More and more coffee-making devices came along. When I was married in 1972 we were given a percolator that came out for special occasions (and very fancy it was too!). Then came drip-filter machines and the plunger era. More recently, fancy coffee makers have moved from cafes to homes and every dad is a barista. Old technology comes back too: my wife and I recently bought a cheap old-fashioned Italian stove-top device that makes a great cup.

The same upgrade has applied to the ingredients. Good commercial ground coffees are eschewed. We want fresh beans from the best source to process in our home grinder just before brew time.

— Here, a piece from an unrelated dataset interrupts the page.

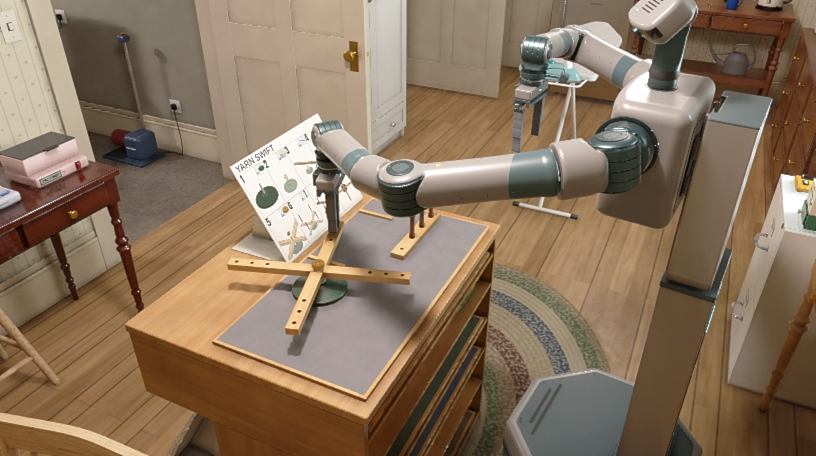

All this is welcome and I’ll put my hand up as one who likes a decent cuppa. And again, why not pursue excellence in coffee making and enjoy the best that God’s creation offers?

However, something less welcome happened alongside the upgrades. Attitudes also changed. Its now common that instant is regarded as beneath contempt and some skip their cuppa if that’s all that is on offer. A plunger is barely acceptable and we go to great lengths and expense to get the genuine article. This sounds like a coffee snobbery and is found in surprising places. Is coffee-sophistication a new badge of Christian orthodoxy alongside having the latest book from the current guru?

Are we missing something?

What about the grace of contentment with God’s provision, even if its poor instant coffee (Phil 4:12)?

Is our disdain for poor coffee and longing for the best becoming the greed that is idolatry (Col 3:5)?

Is our search for coffee satisfaction an example of the hebel of Ecclesiastes (Eccles 2:1)?

Can we imagine a coffee snobbery in the one who had nowhere to lay his head (let along his coffee machine) and who calls us to deny self in following him (Mat 8:20; Matt 16:24)?

Do we fail to love our neighbour in poor coffee-growing lands by demanding great beans at cheap prices rather than buy through a fair trade organisation?

Hmm … maybe it’s time to brew a cuppa and think about these things.